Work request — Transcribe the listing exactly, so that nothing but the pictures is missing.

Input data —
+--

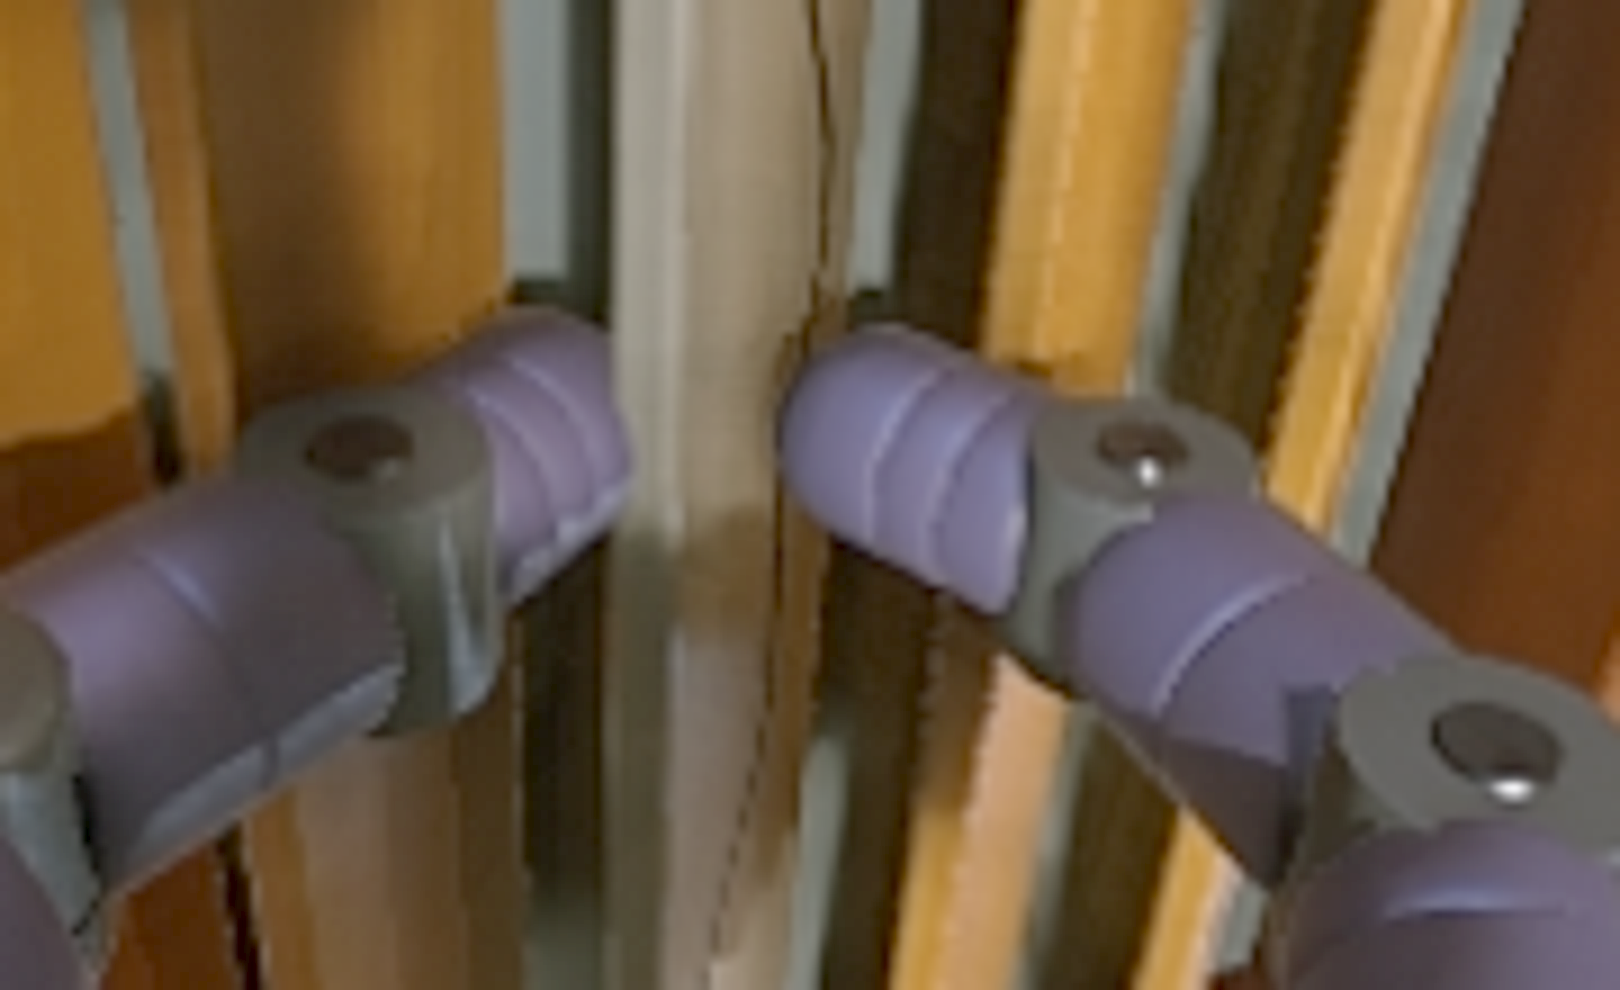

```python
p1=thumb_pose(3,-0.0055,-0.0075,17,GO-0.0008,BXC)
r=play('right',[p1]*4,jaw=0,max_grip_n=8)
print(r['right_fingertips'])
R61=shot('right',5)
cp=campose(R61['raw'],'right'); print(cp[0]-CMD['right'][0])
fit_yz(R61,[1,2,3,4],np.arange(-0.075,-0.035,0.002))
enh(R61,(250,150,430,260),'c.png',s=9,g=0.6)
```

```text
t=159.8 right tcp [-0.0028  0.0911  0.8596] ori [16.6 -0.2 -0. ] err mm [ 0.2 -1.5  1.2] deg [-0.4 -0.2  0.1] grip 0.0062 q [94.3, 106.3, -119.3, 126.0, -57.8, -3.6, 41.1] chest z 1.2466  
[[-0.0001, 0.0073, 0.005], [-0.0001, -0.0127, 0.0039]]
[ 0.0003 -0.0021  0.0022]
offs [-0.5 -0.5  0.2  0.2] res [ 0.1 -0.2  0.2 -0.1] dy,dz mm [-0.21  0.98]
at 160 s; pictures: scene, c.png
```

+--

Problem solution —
```python
p1=thumb_pose(3,-0.0055,-0.0075,17,GO-0.0008,BXC)
r=play('right',[p1]*4,jaw=0,max_grip_n=8)
print(r['right_fingertips'])
R61=shot('right',5)
cp=campose(R61['raw'],'right'); print(cp[0]-CMD['right'][0])
fit_yz(R61,[1,2,3,4],np.arange(-0.075,-0.035,0.002))
enh(R61,(250,150,430,260),'c.png',s=9,g=0.6)
```

```text
t=159.8 right tcp [-0.0028  0.0911  0.8596] ori [16.6 -0.2 -0. ] err mm [ 0.2 -1.5  1.2] deg [-0.4 -0.2  0.1] grip 0.0062 q [94.3, 106.3, -119.3, 126.0, -57.8, -3.6, 41.1] chest z 1.2466  
[[-0.0001, 0.0073, 0.005], [-0.0001, -0.0127, 0.0039]]
[ 0.0003 -0.0021  0.0022]
offs [-0.5 -0.5  0.2  0.2] res [ 0.1 -0.2  0.2 -0.1] dy,dz mm [-0.21  0.98]
at 160 s; pictures: scene, c.png
```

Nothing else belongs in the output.